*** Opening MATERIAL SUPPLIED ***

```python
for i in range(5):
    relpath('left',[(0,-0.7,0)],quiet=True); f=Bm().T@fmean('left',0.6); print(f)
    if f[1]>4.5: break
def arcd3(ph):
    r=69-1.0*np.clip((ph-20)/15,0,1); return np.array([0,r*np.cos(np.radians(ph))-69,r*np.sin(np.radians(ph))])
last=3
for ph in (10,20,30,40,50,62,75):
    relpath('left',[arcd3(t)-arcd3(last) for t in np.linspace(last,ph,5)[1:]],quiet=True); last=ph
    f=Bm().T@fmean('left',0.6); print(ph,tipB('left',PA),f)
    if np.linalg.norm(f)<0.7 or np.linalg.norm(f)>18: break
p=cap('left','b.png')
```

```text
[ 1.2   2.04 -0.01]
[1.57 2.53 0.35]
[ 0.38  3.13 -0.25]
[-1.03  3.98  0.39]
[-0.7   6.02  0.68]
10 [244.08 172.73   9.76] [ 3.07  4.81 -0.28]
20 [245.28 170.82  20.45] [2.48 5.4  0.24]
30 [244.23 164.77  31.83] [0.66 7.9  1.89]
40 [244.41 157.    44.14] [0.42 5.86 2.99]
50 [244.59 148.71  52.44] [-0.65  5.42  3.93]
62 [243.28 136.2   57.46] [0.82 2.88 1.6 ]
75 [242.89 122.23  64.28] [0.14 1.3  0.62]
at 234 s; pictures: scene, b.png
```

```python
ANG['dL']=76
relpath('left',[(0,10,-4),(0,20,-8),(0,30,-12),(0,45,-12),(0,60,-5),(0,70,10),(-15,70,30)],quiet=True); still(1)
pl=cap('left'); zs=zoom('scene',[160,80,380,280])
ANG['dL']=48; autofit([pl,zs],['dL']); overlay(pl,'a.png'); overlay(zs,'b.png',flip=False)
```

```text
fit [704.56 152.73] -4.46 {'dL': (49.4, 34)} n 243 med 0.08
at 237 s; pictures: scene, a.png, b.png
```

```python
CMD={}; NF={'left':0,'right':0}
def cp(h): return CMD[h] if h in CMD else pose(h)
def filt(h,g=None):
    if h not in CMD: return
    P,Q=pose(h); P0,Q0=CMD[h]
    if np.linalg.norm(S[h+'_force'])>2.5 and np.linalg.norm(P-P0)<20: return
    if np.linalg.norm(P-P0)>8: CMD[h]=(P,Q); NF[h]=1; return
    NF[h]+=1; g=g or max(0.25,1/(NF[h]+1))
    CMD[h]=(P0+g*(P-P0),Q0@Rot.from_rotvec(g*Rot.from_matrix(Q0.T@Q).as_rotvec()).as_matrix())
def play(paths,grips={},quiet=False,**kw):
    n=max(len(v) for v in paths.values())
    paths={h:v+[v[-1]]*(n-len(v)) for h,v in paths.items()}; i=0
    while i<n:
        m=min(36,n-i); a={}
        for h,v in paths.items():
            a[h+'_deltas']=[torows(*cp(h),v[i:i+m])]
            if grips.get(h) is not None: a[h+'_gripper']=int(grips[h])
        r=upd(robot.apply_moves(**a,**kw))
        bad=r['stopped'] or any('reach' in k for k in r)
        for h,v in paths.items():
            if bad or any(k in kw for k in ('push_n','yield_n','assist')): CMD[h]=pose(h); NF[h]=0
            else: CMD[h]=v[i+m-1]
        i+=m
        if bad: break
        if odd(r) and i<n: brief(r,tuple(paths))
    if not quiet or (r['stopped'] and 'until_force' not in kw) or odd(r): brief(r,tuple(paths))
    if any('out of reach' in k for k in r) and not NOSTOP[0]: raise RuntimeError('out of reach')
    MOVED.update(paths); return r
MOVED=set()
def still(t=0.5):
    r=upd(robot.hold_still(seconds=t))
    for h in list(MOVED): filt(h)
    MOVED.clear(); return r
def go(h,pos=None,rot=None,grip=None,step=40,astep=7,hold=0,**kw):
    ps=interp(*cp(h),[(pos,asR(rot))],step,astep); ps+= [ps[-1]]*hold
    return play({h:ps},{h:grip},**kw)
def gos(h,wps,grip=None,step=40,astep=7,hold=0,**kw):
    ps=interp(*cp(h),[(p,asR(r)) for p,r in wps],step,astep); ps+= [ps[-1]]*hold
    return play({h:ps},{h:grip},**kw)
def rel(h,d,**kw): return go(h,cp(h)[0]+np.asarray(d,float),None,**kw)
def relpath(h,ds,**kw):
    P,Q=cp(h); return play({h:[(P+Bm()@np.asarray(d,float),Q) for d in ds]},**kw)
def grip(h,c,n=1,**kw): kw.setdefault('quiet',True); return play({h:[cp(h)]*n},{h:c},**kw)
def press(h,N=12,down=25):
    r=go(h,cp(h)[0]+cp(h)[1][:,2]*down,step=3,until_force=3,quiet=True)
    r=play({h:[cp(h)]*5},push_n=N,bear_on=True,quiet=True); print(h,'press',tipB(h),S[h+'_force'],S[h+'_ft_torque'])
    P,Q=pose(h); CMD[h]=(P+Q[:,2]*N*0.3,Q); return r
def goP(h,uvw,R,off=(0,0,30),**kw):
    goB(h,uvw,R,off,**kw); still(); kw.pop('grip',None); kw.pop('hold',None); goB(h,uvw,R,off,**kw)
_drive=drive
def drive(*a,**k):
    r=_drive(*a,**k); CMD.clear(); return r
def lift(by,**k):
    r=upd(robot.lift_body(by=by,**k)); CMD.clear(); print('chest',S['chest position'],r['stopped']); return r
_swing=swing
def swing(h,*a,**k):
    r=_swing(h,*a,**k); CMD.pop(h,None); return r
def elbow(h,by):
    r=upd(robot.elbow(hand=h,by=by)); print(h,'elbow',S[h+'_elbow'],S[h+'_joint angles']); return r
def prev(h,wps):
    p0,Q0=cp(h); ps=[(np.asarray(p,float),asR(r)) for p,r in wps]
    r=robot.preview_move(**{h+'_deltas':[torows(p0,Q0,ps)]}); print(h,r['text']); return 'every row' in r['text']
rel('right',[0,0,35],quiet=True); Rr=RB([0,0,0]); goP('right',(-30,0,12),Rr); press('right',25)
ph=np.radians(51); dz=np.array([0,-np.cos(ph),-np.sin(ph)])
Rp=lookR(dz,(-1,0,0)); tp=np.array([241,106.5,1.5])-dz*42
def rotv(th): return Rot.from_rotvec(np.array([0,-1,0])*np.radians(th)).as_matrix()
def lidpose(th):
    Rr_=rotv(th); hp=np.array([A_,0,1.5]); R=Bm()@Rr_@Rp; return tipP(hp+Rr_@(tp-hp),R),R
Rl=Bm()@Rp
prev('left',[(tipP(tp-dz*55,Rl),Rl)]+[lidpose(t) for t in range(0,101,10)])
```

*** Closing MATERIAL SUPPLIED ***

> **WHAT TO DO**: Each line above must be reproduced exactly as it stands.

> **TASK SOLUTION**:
```python
for i in range(5):
    relpath('left',[(0,-0.7,0)],quiet=True); f=Bm().T@fmean('left',0.6); print(f)
    if f[1]>4.5: break
def arcd3(ph):
    r=69-1.0*np.clip((ph-20)/15,0,1); return np.array([0,r*np.cos(np.radians(ph))-69,r*np.sin(np.radians(ph))])
last=3
for ph in (10,20,30,40,50,62,75):
    relpath('left',[arcd3(t)-arcd3(last) for t in np.linspace(last,ph,5)[1:]],quiet=True); last=ph
    f=Bm().T@fmean('left',0.6); print(ph,tipB('left',PA),f)
    if np.linalg.norm(f)<0.7 or np.linalg.norm(f)>18: break
p=cap('left','b.png')
```

```text
[ 1.2   2.04 -0.01]
[1.57 2.53 0.35]
[ 0.38  3.13 -0.25]
[-1.03  3.98  0.39]
[-0.7   6.02  0.68]
10 [244.08 172.73   9.76] [ 3.07  4.81 -0.28]
20 [245.28 170.82  20.45] [2.48 5.4  0.24]
30 [244.23 164.77  31.83] [0.66 7.9  1.89]
40 [244.41 157.    44.14] [0.42 5.86 2.99]
50 [244.59 148.71  52.44] [-0.65  5.42  3.93]
62 [243.28 136.2   57.46] [0.82 2.88 1.6 ]
75 [242.89 122.23  64.28] [0.14 1.3  0.62]
at 234 s; pictures: scene, b.png
```

```python
ANG['dL']=76
relpath('left',[(0,10,-4),(0,20,-8),(0,30,-12),(0,45,-12),(0,60,-5),(0,70,10),(-15,70,30)],quiet=True); still(1)
pl=cap('left'); zs=zoom('scene',[160,80,380,280])
ANG['dL']=48; autofit([pl,zs],['dL']); overlay(pl,'a.png'); overlay(zs,'b.png',flip=False)
```

```text
fit [704.56 152.73] -4.46 {'dL': (49.4, 34)} n 243 med 0.08
at 237 s; pictures: scene, a.png, b.png
```

```python
CMD={}; NF={'left':0,'right':0}
def cp(h): return CMD[h] if h in CMD else pose(h)
def filt(h,g=None):
    if h not in CMD: return
    P,Q=pose(h); P0,Q0=CMD[h]
    if np.linalg.norm(S[h+'_force'])>2.5 and np.linalg.norm(P-P0)<20: return
    if np.linalg.norm(P-P0)>8: CMD[h]=(P,Q); NF[h]=1; return
    NF[h]+=1; g=g or max(0.25,1/(NF[h]+1))
    CMD[h]=(P0+g*(P-P0),Q0@Rot.from_rotvec(g*Rot.from_matrix(Q0.T@Q).as_rotvec()).as_matrix())
def play(paths,grips={},quiet=False,**kw):
    n=max(len(v) for v in paths.values())
    paths={h:v+[v[-1]]*(n-len(v)) for h,v in paths.items()}; i=0
    while i<n:
        m=min(36,n-i); a={}
        for h,v in paths.items():
            a[h+'_deltas']=[torows(*cp(h),v[i:i+m])]
            if grips.get(h) is not None: a[h+'_gripper']=int(grips[h])
        r=upd(robot.apply_moves(**a,**kw))
        bad=r['stopped'] or any('reach' in k for k in r)
        for h,v in paths.items():
            if bad or any(k in kw for k in ('push_n','yield_n','assist')): CMD[h]=pose(h); NF[h]=0
            else: CMD[h]=v[i+m-1]
        i+=m
        if bad: break
        if odd(r) and i<n: brief(r,tuple(paths))
    if not quiet or (r['stopped'] and 'until_force' not in kw) or odd(r): brief(r,tuple(paths))
    if any('out of reach' in k for k in r) and not NOSTOP[0]: raise RuntimeError('out of reach')
    MOVED.update(paths); return r
MOVED=set()
def still(t=0.5):
    r=upd(robot.hold_still(seconds=t))
    for h in list(MOVED): filt(h)
    MOVED.clear(); return r
def go(h,pos=None,rot=None,grip=None,step=40,astep=7,hold=0,**kw):
    ps=interp(*cp(h),[(pos,asR(rot))],step,astep); ps+= [ps[-1]]*hold
    return play({h:ps},{h:grip},**kw)
def gos(h,wps,grip=None,step=40,astep=7,hold=0,**kw):
    ps=interp(*cp(h),[(p,asR(r)) for p,r in wps],step,astep); ps+= [ps[-1]]*hold
    return play({h:ps},{h:grip},**kw)
def rel(h,d,**kw): return go(h,cp(h)[0]+np.asarray(d,float),None,**kw)
def relpath(h,ds,**kw):
    P,Q=cp(h); return play({h:[(P+Bm()@np.asarray(d,float),Q) for d in ds]},**kw)
def grip(h,c,n=1,**kw): kw.setdefault('quiet',True); return play({h:[cp(h)]*n},{h:c},**kw)
def press(h,N=12,down=25):
    r=go(h,cp(h)[0]+cp(h)[1][:,2]*down,step=3,until_force=3,quiet=True)
    r=play({h:[cp(h)]*5},push_n=N,bear_on=True,quiet=True); print(h,'press',tipB(h),S[h+'_force'],S[h+'_ft_torque'])
    P,Q=pose(h); CMD[h]=(P+Q[:,2]*N*0.3,Q); return r
def goP(h,uvw,R,off=(0,0,30),**kw):
    goB(h,uvw,R,off,**kw); still(); kw.pop('grip',None); kw.pop('hold',None); goB(h,uvw,R,off,**kw)
_drive=drive
def drive(*a,**k):
    r=_drive(*a,**k); CMD.clear(); return r
def lift(by,**k):
    r=upd(robot.lift_body(by=by,**k)); CMD.clear(); print('chest',S['chest position'],r['stopped']); return r
_swing=swing
def swing(h,*a,**k):
    r=_swing(h,*a,**k); CMD.pop(h,None); return r
def elbow(h,by):
    r=upd(robot.elbow(hand=h,by=by)); print(h,'elbow',S[h+'_elbow'],S[h+'_joint angles']); return r
def prev(h,wps):
    p0,Q0=cp(h); ps=[(np.asarray(p,float),asR(r)) for p,r in wps]
    r=robot.preview_move(**{h+'_deltas':[torows(p0,Q0,ps)]}); print(h,r['text']); return 'every row' in r['text']
rel('right',[0,0,35],quiet=True); Rr=RB([0,0,0]); goP('right',(-30,0,12),Rr); press('right',25)
ph=np.radians(51); dz=np.array([0,-np.cos(ph),-np.sin(ph)])
Rp=lookR(dz,(-1,0,0)); tp=np.array([241,106.5,1.5])-dz*42
def rotv(th): return Rot.from_rotvec(np.array([0,-1,0])*np.radians(th)).as_matrix()
def lidpose(th):
    Rr_=rotv(th); hp=np.array([A_,0,1.5]); R=Bm()@Rr_@Rp; return tipP(hp+Rr_@(tp-hp),R),R
Rl=Bm()@Rp
prev('left',[(tipP(tp-dz*55,Rl),Rl)]+[lidpose(t) for t in range(0,101,10)])
```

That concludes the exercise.